Her assertion that a person can’t self-determine until they turn 18 is puzzling, but as I’ve already said, everyone has some puzzling opinions about gender, regardless. The rest of her essay, and the video itself, follows similar beats. When her husband informs someone “we’re pregnant,” she “resents” that “his entire family’s DNA is inside of me but that my DNA is not inside him.” One night, she recounts scrolling through a series of Instagram gender reveal videos, and remarks that she feels “impolite” watching them, like she is “peering in on something intensely private.” Later in the essay, her husband is watching football, and this interaction happens: “He makes a remark about how it’d be fun to have a little boy to watch with. “Girls watch football too!” I shoot back. He shrugs his shoulders and laughs.”

Her feeling that she might possibly have a boy persists throughout the rest of her essay. Midway through, Emrata recalls a phone call with a friend about the subject, during which they “immediately agree” on her premonition:

Despite my apprehensions about having a boy, when I call my best friend to tell her I’m pregnant, we both immediately agree on our shared instinct: I’m carrying a boy. “I’m picturing a dark-haired son,” my friend tells me over FaceTime, “I don’t know why; I can just see it.” I nod and study the red fabric of my couch, trying to imagine a baby boy’s tiny body lying next to my thigh.

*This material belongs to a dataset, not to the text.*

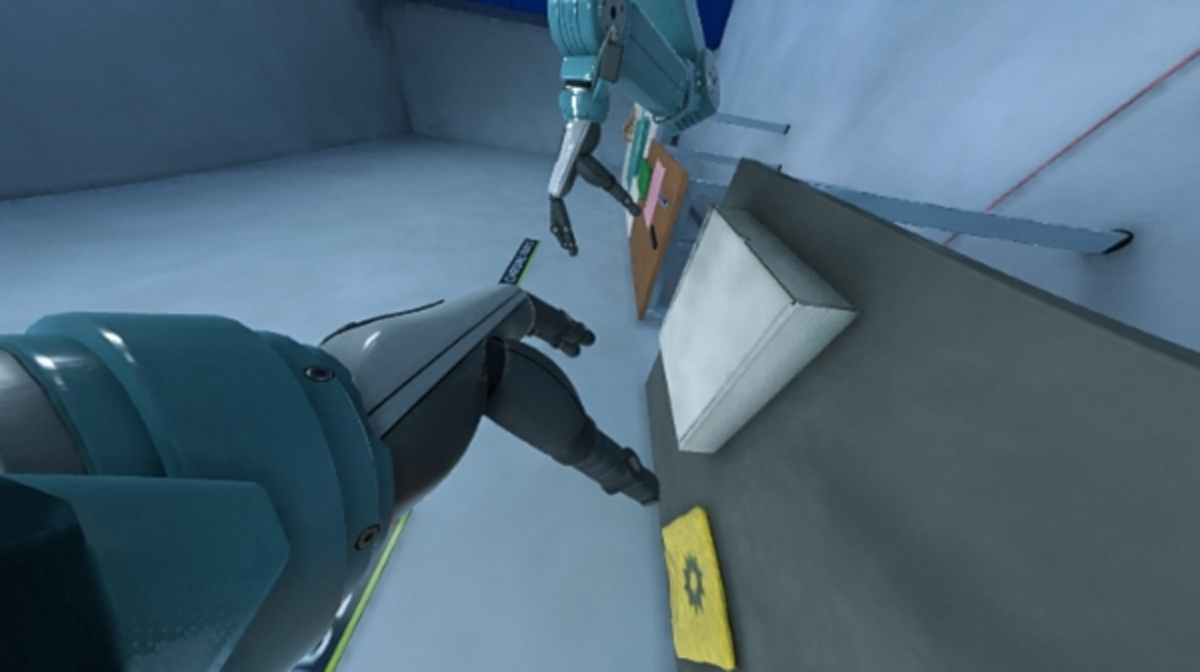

Musing on her urges, and the urges of her husband and friends and family, she writes: “A lot of our life experiences are gendered, and it would be dishonest to try to deny the reality of many of them.” Emrata grapples with this, for a bit, wondering how a child can escape the constraints placed upon them from birth, by society at large, and their own family, and then ends her essay with the internal realization that she is “undeniably helpless when it comes to almost everything surrounding my pregnancy,” but the thought, she writes, leaves her “surprisingly unbothered.” Congrats to her, then, and that husband of hers. Please know that you don’t have to be 18 to form an opinion about gender. Everyone clearly has lots of them, even kids, and babies, and me, and most especially, Emrata.